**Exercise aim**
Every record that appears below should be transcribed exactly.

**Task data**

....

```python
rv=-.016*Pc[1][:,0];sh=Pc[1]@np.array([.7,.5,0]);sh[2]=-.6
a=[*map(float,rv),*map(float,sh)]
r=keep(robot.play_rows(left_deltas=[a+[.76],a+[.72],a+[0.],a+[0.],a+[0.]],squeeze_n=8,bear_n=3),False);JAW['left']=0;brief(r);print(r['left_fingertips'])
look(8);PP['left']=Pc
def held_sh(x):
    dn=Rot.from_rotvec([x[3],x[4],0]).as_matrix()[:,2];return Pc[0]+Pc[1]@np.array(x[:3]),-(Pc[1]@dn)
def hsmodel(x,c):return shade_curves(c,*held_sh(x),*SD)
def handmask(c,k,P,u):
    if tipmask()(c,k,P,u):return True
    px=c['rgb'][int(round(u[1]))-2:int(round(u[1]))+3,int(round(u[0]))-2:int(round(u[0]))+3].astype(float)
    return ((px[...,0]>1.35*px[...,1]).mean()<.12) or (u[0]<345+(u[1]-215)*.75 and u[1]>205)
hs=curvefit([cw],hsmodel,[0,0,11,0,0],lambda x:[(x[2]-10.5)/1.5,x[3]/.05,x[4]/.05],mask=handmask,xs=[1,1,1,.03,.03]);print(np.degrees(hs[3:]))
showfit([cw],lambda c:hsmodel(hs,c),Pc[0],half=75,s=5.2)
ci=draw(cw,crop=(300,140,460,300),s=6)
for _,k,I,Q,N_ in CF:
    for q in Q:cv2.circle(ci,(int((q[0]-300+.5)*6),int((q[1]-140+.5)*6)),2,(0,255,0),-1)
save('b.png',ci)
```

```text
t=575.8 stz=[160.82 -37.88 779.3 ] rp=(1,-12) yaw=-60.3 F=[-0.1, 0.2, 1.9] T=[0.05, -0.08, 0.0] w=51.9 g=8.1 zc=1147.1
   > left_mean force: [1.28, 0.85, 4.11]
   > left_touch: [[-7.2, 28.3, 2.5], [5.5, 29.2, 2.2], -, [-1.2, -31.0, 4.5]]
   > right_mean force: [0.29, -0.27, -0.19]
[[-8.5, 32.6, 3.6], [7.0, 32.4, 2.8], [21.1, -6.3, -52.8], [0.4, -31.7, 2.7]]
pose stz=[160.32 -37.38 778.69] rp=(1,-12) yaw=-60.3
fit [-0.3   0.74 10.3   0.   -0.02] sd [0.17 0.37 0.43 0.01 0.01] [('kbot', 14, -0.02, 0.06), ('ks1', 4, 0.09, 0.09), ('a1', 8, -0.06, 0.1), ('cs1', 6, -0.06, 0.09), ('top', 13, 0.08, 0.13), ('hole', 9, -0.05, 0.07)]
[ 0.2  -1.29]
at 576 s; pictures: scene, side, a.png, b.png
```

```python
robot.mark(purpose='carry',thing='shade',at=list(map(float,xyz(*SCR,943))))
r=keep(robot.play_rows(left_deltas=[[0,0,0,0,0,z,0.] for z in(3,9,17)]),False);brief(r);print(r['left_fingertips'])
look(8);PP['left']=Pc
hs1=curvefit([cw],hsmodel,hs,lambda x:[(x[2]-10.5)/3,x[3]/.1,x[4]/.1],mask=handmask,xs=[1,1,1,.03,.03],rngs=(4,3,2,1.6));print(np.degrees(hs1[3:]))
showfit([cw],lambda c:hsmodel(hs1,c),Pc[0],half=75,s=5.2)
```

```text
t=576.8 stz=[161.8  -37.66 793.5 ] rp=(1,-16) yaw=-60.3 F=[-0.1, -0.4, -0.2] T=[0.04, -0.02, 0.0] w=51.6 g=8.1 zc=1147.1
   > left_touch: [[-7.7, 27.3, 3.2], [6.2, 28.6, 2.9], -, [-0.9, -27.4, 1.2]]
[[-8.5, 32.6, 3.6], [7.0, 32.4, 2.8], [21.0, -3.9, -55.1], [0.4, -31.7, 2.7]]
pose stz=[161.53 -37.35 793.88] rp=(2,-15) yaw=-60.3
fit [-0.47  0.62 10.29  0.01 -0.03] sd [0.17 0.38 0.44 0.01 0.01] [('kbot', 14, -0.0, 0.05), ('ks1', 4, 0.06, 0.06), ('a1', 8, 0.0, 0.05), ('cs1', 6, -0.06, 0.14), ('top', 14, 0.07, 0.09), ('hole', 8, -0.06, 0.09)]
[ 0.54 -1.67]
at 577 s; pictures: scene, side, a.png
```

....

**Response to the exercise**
```python
rv=-.016*Pc[1][:,0];sh=Pc[1]@np.array([.7,.5,0]);sh[2]=-.6
a=[*map(float,rv),*map(float,sh)]
r=keep(robot.play_rows(left_deltas=[a+[.76],a+[.72],a+[0.],a+[0.],a+[0.]],squeeze_n=8,bear_n=3),False);JAW['left']=0;brief(r);print(r['left_fingertips'])
look(8);PP['left']=Pc
def held_sh(x):
    dn=Rot.from_rotvec([x[3],x[4],0]).as_matrix()[:,2];return Pc[0]+Pc[1]@np.array(x[:3]),-(Pc[1]@dn)
def hsmodel(x,c):return shade_curves(c,*held_sh(x),*SD)
def handmask(c,k,P,u):
    if tipmask()(c,k,P,u):return True
    px=c['rgb'][int(round(u[1]))-2:int(round(u[1]))+3,int(round(u[0]))-2:int(round(u[0]))+3].astype(float)
    return ((px[...,0]>1.35*px[...,1]).mean()<.12) or (u[0]<345+(u[1]-215)*.75 and u[1]>205)
hs=curvefit([cw],hsmodel,[0,0,11,0,0],lambda x:[(x[2]-10.5)/1.5,x[3]/.05,x[4]/.05],mask=handmask,xs=[1,1,1,.03,.03]);print(np.degrees(hs[3:]))
showfit([cw],lambda c:hsmodel(hs,c),Pc[0],half=75,s=5.2)
ci=draw(cw,crop=(300,140,460,300),s=6)
for _,k,I,Q,N_ in CF:
    for q in Q:cv2.circle(ci,(int((q[0]-300+.5)*6),int((q[1]-140+.5)*6)),2,(0,255,0),-1)
save('b.png',ci)
```

```text
t=575.8 stz=[160.82 -37.88 779.3 ] rp=(1,-12) yaw=-60.3 F=[-0.1, 0.2, 1.9] T=[0.05, -0.08, 0.0] w=51.9 g=8.1 zc=1147.1
   > left_mean force: [1.28, 0.85, 4.11]
   > left_touch: [[-7.2, 28.3, 2.5], [5.5, 29.2, 2.2], -, [-1.2, -31.0, 4.5]]
   > right_mean force: [0.29, -0.27, -0.19]
[[-8.5, 32.6, 3.6], [7.0, 32.4, 2.8], [21.1, -6.3, -52.8], [0.4, -31.7, 2.7]]
pose stz=[160.32 -37.38 778.69] rp=(1,-12) yaw=-60.3
fit [-0.3   0.74 10.3   0.   -0.02] sd [0.17 0.37 0.43 0.01 0.01] [('kbot', 14, -0.02, 0.06), ('ks1', 4, 0.09, 0.09), ('a1', 8, -0.06, 0.1), ('cs1', 6, -0.06, 0.09), ('top', 13, 0.08, 0.13), ('hole', 9, -0.05, 0.07)]
[ 0.2  -1.29]
at 576 s; pictures: scene, side, a.png, b.png
```

```python
robot.mark(purpose='carry',thing='shade',at=list(map(float,xyz(*SCR,943))))
r=keep(robot.play_rows(left_deltas=[[0,0,0,0,0,z,0.] for z in(3,9,17)]),False);brief(r);print(r['left_fingertips'])
look(8);PP['left']=Pc
hs1=curvefit([cw],hsmodel,hs,lambda x:[(x[2]-10.5)/3,x[3]/.1,x[4]/.1],mask=handmask,xs=[1,1,1,.03,.03],rngs=(4,3,2,1.6));print(np.degrees(hs1[3:]))
showfit([cw],lambda c:hsmodel(hs1,c),Pc[0],half=75,s=5.2)
```

```text
t=576.8 stz=[161.8  -37.66 793.5 ] rp=(1,-16) yaw=-60.3 F=[-0.1, -0.4, -0.2] T=[0.04, -0.02, 0.0] w=51.6 g=8.1 zc=1147.1
   > left_touch: [[-7.7, 27.3, 3.2], [6.2, 28.6, 2.9], -, [-0.9, -27.4, 1.2]]
[[-8.5, 32.6, 3.6], [7.0, 32.4, 2.8], [21.0, -3.9, -55.1], [0.4, -31.7, 2.7]]
pose stz=[161.53 -37.35 793.88] rp=(2,-15) yaw=-60.3
fit [-0.47  0.62 10.29  0.01 -0.03] sd [0.17 0.38 0.44 0.01 0.01] [('kbot', 14, -0.0, 0.05), ('ks1', 4, 0.06, 0.06), ('a1', 8, 0.0, 0.05), ('cs1', 6, -0.06, 0.14), ('top', 14, 0.07, 0.09), ('hole', 8, -0.06, 0.09)]
[ 0.54 -1.67]
at 577 s; pictures: scene, side, a.png
```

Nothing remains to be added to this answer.